1. Reinfection with hepatitis C virus (HCV) was highest in the first 24 weeks after treatment completion in persons receiving opioid agonist therapy.

2. Reinfection with HCV was also highest among persons with ongoing injection drug use and needle sharing.

Evidence Rating Level: 1 (Excellent)

Study Rundown: Direct-acting antiviral medications for HCV are commonly used, and are safe and effective among people receiving opioid agonist therapy and people with recent injection drug use.
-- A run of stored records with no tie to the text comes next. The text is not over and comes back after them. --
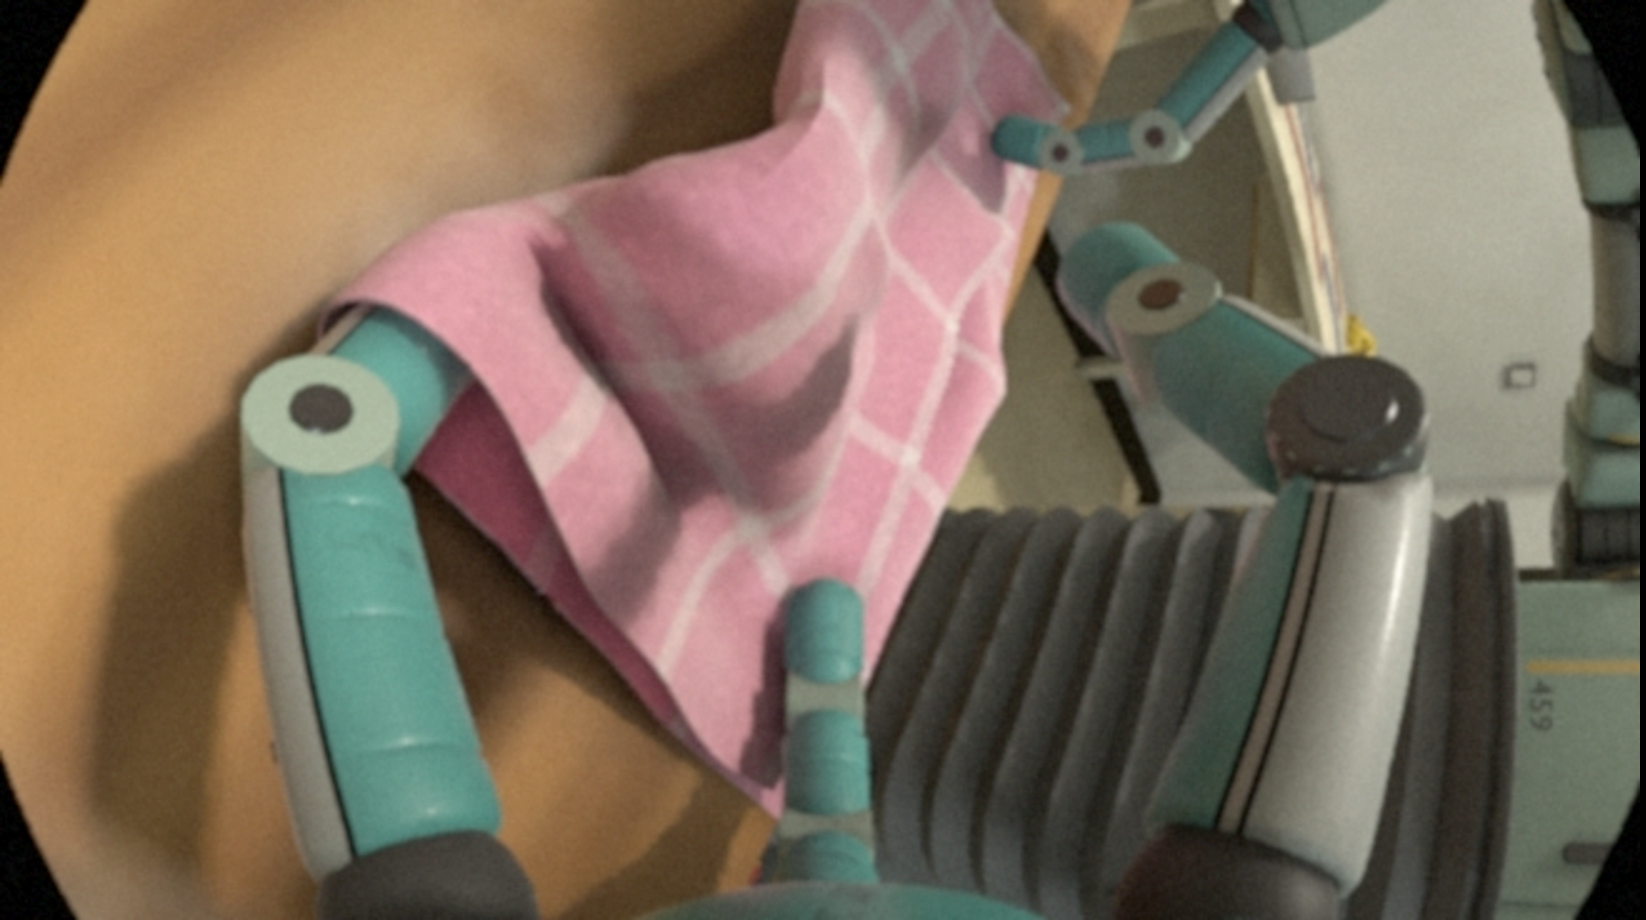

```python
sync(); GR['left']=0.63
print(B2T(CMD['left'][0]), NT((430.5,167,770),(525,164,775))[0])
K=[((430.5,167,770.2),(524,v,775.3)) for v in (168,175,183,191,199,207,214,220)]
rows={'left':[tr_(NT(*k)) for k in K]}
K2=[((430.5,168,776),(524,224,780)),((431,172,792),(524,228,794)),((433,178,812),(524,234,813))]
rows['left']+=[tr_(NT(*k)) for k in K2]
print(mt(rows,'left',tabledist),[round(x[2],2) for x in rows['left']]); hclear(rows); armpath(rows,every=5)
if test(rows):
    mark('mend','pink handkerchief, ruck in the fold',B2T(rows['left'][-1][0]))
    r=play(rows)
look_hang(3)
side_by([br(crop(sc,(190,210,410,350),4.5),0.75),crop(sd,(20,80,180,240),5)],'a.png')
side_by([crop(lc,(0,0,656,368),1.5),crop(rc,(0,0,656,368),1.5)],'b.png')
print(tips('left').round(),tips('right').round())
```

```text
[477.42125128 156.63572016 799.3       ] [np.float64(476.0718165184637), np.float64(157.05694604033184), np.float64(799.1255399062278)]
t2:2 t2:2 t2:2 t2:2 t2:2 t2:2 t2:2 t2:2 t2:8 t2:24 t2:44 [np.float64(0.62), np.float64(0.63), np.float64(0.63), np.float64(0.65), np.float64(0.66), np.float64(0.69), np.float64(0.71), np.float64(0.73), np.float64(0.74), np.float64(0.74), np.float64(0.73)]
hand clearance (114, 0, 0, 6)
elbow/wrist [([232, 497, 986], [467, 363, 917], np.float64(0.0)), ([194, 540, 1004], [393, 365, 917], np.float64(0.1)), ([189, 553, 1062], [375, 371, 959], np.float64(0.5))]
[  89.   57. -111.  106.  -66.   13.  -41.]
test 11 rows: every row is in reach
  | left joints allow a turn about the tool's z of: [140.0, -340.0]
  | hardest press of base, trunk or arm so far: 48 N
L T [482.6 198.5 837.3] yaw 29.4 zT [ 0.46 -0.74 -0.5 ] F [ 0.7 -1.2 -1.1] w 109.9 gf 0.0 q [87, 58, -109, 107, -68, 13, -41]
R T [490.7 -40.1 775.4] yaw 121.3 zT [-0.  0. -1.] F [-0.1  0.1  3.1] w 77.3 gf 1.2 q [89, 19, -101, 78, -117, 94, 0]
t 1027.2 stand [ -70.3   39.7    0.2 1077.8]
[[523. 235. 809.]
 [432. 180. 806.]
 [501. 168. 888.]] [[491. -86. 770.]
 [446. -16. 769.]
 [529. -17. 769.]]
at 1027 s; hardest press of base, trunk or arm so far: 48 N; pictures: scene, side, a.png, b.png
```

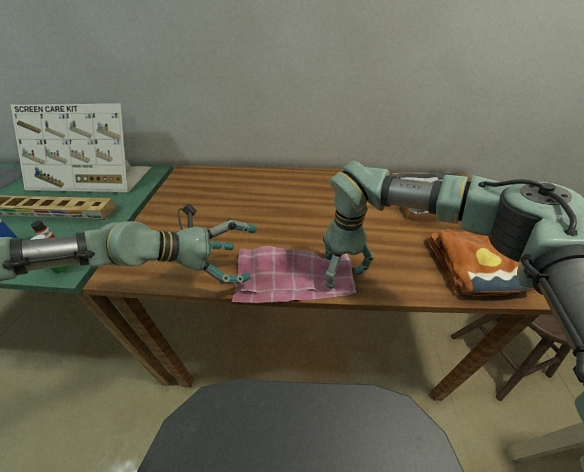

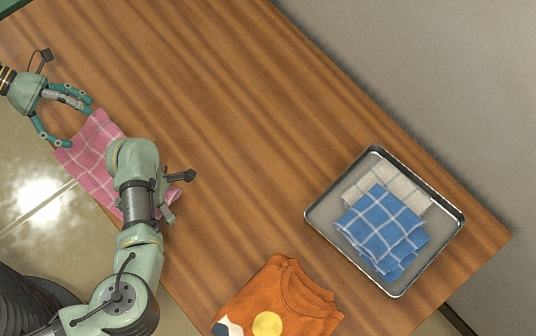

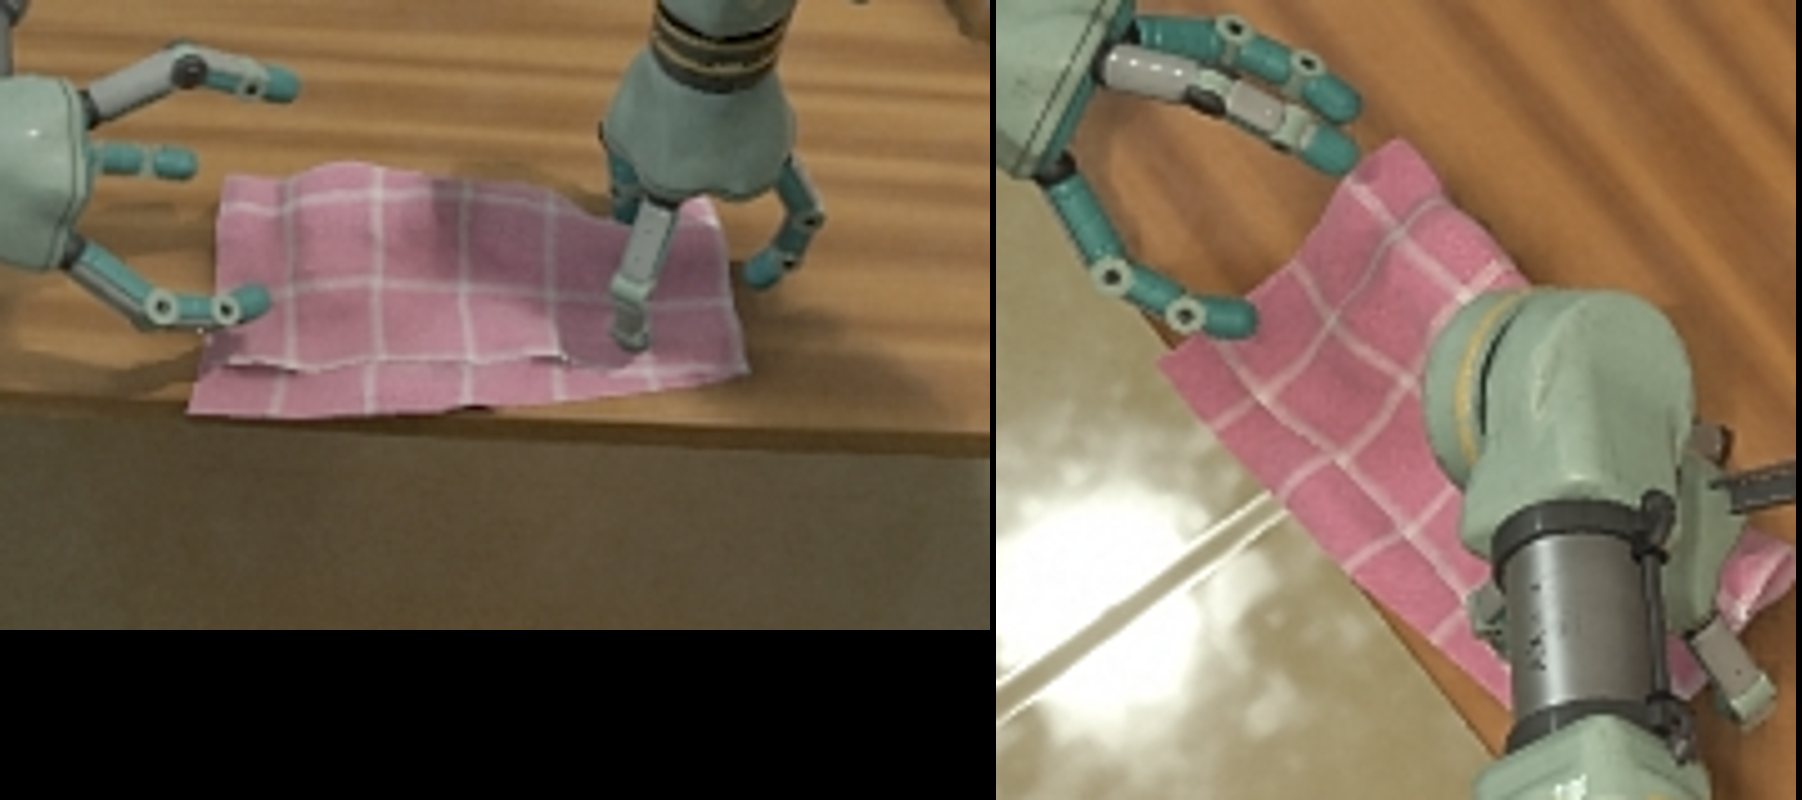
However, a recent systematic review showed that reinfection after successful treatment was 6.2 per 100 person-years among persons with recent injection drug use and was associated with a higher risk for reinfection. There is a gap in knowledge as to understanding the longitudinal associations and rate of HCV reinfection after successful treatment. Overall, this study found that HCV reinfection up to three years after successful therapy is highest immediately in the period after treatment and among people with ongoing injection drug use and needle sharing practices. This study was limited by the study demographics being primarily White men, and that self-reported injecting risk behavior was only collected in the long-term extension study. Nevertheless, these study’s findings are significant, as they demonstrate that reinfection with HCV is highest immediately after treatment and among persons with active needle sharing and injection drug use.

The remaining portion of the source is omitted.